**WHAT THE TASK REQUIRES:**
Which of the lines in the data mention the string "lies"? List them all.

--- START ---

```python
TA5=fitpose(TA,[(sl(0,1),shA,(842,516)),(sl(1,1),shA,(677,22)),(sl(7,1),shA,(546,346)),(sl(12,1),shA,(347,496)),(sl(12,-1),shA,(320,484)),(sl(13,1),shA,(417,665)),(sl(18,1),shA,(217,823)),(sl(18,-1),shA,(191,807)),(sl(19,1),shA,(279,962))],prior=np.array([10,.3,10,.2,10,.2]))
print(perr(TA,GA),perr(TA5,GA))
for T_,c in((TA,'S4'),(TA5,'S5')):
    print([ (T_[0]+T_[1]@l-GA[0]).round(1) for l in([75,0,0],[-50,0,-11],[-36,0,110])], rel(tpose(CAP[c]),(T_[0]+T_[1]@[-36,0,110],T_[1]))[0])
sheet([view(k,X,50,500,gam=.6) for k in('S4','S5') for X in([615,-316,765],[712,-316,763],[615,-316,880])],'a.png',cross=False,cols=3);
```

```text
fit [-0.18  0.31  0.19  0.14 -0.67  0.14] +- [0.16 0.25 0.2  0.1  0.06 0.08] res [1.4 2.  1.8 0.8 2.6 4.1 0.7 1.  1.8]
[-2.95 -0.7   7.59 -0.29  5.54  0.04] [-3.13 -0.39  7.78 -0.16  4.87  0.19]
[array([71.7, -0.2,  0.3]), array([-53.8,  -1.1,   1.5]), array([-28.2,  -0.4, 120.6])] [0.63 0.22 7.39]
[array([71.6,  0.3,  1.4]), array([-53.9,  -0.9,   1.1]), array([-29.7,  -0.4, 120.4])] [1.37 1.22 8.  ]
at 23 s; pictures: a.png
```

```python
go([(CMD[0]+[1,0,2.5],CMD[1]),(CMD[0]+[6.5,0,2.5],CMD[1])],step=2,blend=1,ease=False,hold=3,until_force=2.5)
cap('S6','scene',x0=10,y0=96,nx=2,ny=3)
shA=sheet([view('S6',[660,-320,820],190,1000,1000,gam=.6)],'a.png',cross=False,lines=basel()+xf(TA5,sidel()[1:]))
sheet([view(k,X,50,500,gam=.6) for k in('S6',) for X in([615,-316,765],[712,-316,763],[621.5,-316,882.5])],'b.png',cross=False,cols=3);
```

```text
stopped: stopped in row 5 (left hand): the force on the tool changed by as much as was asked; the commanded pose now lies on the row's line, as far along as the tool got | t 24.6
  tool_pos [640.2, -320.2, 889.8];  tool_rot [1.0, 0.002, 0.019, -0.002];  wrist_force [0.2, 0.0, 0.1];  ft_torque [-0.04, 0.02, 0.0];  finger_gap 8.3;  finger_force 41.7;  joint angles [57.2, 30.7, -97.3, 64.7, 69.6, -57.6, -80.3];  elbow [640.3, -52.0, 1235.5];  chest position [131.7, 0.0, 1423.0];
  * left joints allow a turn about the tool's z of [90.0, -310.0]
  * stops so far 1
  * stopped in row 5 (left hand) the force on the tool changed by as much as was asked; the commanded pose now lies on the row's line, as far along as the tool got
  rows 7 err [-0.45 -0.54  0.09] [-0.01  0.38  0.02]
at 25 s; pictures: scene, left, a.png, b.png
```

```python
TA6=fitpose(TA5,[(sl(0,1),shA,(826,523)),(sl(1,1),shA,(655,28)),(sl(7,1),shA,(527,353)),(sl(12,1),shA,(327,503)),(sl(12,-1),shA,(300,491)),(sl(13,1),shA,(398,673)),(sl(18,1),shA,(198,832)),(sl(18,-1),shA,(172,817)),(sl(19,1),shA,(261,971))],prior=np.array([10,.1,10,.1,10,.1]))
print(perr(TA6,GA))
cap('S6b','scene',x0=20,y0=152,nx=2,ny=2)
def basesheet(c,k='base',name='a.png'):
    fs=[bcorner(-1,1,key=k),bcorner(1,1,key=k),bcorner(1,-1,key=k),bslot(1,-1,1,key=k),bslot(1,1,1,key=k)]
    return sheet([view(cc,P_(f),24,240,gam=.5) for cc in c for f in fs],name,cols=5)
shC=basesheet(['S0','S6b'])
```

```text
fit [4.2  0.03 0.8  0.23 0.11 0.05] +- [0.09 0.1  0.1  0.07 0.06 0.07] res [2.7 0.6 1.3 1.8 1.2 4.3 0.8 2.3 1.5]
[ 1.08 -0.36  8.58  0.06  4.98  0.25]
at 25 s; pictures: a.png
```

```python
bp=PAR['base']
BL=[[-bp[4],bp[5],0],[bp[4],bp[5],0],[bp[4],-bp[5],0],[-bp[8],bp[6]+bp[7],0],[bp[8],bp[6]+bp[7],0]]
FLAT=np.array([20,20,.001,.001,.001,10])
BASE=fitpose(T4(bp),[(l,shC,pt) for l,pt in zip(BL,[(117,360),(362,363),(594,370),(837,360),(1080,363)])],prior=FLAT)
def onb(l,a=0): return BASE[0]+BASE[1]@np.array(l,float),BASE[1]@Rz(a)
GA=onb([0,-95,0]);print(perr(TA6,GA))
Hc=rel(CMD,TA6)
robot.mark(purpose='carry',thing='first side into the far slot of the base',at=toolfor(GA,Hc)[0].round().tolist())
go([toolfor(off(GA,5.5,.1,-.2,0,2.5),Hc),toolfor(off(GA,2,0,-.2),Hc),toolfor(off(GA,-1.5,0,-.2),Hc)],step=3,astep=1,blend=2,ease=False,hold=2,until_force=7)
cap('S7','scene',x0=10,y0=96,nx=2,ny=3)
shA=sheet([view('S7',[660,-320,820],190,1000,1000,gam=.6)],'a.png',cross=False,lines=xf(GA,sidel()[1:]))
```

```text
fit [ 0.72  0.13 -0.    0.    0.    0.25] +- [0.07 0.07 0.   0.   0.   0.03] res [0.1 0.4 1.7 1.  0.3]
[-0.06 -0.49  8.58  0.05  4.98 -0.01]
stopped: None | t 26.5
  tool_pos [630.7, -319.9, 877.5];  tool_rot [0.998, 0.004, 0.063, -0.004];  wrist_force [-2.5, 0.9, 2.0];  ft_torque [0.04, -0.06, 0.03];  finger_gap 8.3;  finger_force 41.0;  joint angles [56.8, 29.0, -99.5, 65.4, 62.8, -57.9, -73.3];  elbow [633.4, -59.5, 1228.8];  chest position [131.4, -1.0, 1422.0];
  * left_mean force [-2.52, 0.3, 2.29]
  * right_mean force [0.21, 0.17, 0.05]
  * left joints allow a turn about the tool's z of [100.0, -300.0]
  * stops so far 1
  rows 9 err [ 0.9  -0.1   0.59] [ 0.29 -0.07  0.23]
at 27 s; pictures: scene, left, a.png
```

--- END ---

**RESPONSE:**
stopped: stopped in row 5 (left hand): the force on the tool changed by as much as was asked; the commanded pose now lies on the row's line, as far along as the tool got | t 24.6
  * stopped in row 5 (left hand) the force on the tool changed by as much as was asked; the commanded pose now lies on the row's line, as far along as the tool got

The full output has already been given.